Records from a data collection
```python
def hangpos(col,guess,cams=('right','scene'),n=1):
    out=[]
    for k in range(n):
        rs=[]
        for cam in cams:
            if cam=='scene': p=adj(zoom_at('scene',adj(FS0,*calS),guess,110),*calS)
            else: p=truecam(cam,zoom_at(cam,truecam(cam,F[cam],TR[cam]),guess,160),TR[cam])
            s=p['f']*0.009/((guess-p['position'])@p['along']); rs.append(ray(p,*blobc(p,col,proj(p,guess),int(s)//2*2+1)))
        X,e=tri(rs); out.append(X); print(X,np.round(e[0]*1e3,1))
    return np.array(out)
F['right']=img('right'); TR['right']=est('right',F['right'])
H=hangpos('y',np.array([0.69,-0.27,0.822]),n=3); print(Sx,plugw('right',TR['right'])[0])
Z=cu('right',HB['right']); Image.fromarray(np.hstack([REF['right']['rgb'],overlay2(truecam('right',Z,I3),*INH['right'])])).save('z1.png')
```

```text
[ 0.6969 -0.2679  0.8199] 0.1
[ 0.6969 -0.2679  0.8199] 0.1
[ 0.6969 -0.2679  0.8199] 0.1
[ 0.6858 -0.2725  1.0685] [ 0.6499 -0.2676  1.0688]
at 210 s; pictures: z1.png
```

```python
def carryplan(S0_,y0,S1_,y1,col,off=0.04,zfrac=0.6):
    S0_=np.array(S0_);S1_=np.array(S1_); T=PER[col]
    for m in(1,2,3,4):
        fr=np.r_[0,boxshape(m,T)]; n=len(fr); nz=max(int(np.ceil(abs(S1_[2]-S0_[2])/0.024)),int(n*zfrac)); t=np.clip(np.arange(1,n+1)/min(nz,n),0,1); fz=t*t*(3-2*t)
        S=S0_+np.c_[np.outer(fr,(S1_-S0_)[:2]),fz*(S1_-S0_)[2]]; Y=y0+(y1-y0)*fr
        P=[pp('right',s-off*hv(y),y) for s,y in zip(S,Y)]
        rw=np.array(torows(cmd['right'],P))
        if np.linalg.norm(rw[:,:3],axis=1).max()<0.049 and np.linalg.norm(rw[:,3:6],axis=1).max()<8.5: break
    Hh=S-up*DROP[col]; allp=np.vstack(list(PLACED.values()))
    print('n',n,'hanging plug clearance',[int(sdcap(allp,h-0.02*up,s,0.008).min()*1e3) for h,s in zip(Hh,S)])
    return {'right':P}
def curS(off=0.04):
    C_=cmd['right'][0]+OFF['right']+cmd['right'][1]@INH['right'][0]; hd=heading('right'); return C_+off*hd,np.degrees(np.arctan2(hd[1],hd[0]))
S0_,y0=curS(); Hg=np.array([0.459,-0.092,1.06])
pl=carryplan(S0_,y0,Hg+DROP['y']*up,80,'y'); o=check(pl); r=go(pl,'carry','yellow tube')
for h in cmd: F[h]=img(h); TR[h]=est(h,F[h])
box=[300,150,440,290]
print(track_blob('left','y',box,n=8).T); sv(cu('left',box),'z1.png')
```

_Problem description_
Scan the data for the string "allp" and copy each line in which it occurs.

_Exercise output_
    Hh=S-up*DROP[col]; allp=np.vstack(list(PLACED.values()))
    print('n',n,'hanging plug clearance',[int(sdcap(allp,h-0.02*up,s,0.008).min()*1e3) for h,s in zip(Hh,S)])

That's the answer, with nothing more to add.